SMART Read Test Failure
Another method of locating the bad sector number is to run a smart read test, short or extended, with smartctl. If it fails it will report the sector number. You can run either of these tests while the server is up. Unless the server has a very high I/O it will not affect performance. The command to run the test is:
#smartctl -t short /dev/hda
Upon completion check the smart log section on test results and you will see entries giving the bad sectorsuch as:
SMART Self-test log structure revision number 1 Num Test_Description Status Remaining LifeTime(hours) LBA_of_first_error # 1 Short offline Completed: read failure 10% 14577 232962120 # 2 Short offline Completed: read failure 10% 14504 232962120 # 3 Conveyance offline Completed without error 00% 1501 -
Calculating the File System Sector
Because sectors are logical on the drive (Logical Block Addressing = LBA) you need to convert between LBA and physical (file system) sectors. This is pretty easy to do:
First - get a table of the start and end sectors of the partition table:
[root@207-150-166-140 ~]# fdisk -lu /dev/hda Disk /dev/hda: 120.0 GB, 120034123776 bytes 255 heads, 63 sectors/track, 14593 cylinders, total 234441648 sectors Units = sectors of 1 * 512 = 512 bytes Device Boot Start End Blocks Id System /dev/hda1 * 63 208844 104391 83 Linux /dev/hda2 208845 4401809 2096482+ 83 Linux /dev/hda3 4401810 8482319 2040255 82 Linux swap /dev/hda4 8482320 234436544 112977112+ 5 Extended /dev/hda5 8482383 29447144 10482381 83 Linux /dev/hda6 29447208 50411969 10482381 83 Linux /dev/hda7 50412033 52516484 1052226 83 Linux /dev/hda8 52516548 234436544 90959998+ 83 Linux
Use this to determine what partition the bad sector is in. In this case 232962120 is inside the start and end values for /dev/hda5
NOTE: This is in partition 5 - ignore partition 4 as it is the extended partition. Any block from partitions 5 through 8 will also be in partition 4, but you want the real partition, not the extended partition.
Next, calculate the file system block using the formula:
b = (int)((L-S)*512/B)
where:
b = File System block number B = File system block size in bytes (almost always is 4096) L = LBA of bad sector S = Starting sector of partition as shown by fdisk -lu and (int) denotes the integer part.
For example:
The reported sector from the smart log above is 232962120, thus:
((14858312 - 8482383) * 512) / 4096 = 796991.125 ^Bad Sec. ^Start Sec. ^Cha Ching! This is the sector!
(Use the block number from the smart test section, not from the smart error log section. They are using different methods of reporting file system vs. physical blocks.)

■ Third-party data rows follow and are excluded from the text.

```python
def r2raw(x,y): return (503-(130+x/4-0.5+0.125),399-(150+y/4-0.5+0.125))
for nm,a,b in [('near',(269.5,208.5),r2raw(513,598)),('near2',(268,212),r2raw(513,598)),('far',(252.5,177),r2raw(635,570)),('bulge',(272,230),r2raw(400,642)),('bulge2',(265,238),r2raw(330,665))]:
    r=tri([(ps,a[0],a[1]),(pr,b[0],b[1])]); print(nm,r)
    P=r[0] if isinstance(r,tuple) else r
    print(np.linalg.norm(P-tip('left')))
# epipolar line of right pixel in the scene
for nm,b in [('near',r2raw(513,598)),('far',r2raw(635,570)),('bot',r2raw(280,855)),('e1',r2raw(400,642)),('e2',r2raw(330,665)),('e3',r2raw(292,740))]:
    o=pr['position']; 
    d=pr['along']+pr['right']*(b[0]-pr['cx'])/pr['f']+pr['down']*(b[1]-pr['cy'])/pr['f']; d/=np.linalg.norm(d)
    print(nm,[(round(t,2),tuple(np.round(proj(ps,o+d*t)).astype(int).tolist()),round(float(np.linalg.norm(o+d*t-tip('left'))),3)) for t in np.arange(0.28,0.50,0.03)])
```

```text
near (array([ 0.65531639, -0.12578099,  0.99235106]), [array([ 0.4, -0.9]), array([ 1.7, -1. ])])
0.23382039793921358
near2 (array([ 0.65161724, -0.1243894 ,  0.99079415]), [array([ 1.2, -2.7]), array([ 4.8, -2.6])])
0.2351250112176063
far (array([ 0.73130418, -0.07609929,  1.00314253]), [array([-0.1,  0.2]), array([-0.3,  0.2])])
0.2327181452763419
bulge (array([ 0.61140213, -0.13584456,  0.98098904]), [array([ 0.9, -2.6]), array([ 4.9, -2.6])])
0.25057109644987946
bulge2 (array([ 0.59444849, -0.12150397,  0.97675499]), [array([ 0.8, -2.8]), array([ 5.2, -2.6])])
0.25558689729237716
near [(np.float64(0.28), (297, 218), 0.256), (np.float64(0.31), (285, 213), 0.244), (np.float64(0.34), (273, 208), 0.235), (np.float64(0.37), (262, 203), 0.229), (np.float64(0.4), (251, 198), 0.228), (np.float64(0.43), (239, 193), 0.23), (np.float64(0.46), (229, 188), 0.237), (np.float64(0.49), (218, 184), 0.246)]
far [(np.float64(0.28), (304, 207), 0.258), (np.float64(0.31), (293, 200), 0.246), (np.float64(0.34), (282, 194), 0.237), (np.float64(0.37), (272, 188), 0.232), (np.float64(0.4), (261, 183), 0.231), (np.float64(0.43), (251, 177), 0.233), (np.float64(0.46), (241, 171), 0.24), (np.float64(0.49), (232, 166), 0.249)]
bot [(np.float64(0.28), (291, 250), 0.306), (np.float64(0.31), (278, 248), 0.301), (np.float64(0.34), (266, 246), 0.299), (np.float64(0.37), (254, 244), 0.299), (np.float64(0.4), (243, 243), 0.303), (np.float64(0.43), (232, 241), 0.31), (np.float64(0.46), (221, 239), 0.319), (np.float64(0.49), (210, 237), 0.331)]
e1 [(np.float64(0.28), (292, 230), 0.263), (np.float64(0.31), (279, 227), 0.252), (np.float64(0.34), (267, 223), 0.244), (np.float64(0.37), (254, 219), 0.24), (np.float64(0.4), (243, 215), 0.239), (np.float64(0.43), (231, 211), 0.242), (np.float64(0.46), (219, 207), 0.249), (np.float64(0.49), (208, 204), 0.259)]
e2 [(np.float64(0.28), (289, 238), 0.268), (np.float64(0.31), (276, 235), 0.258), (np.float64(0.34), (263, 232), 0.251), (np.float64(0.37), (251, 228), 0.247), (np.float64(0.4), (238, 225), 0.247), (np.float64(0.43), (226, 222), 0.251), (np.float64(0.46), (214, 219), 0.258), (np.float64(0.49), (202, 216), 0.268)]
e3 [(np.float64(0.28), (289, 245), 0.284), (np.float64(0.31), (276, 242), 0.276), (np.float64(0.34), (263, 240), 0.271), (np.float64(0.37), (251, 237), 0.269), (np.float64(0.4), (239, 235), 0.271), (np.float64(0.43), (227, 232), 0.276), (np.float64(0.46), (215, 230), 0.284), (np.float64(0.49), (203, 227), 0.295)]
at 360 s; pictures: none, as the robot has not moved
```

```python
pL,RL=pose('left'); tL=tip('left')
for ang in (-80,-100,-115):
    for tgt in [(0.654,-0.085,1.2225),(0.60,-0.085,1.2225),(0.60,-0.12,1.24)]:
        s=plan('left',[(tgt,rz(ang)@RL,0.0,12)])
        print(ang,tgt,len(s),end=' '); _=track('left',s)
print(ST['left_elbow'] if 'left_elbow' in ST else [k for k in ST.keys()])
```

((BadBLock - StartPartition) * 512) / 4096 You can just paste this into Google as a template
Any fraction left indicates the problem sector is in the mid or latter part of the block (which contains a number of sectors). Ignore the fraction and just use the integer.
Next, use debugfs to locate the inode and then file associated with that sector:
[root@home]# debugfs debugfs 1.35 (28-Feb-2004) debugfs: open /dev/hda5 debugfs: icheck 796991 Block Inode number 796991 <block not found> debugfs: quit
Ah! It didn't give the inode! It if did, you could have found the file with:
[root@home]# debugfs debugfs 1.35 (28-Feb-2004) debugfs: open /dev/hda5 debugfs: icheck 796991 Block Inode number 796991 41032 debugfs: ncheck 41032 Inode Pathname 41032 /S1/R/H/714197568-714203359/H-R-714202192-16.gwf
So what the heck? Why no inode? Well, remember how it said the sector might be bad?
Banishing Evil Sectors
If you want to check it with a read test try:
dd if=/dev/hda5 of=my.block skip=796991 bs=4096 count=1
If it gives an error, then you know for sure it is bad.
As far as I know, that sector is toast at this point.
If you want to force a write to it, destroying the data in it, use:
dd if=/dev/zero of=/dev/hda5 bs=4096 count=1 seek=796991 sync
That sector should no longer be listed as pending in the smart attributes, it should now show as reallocated.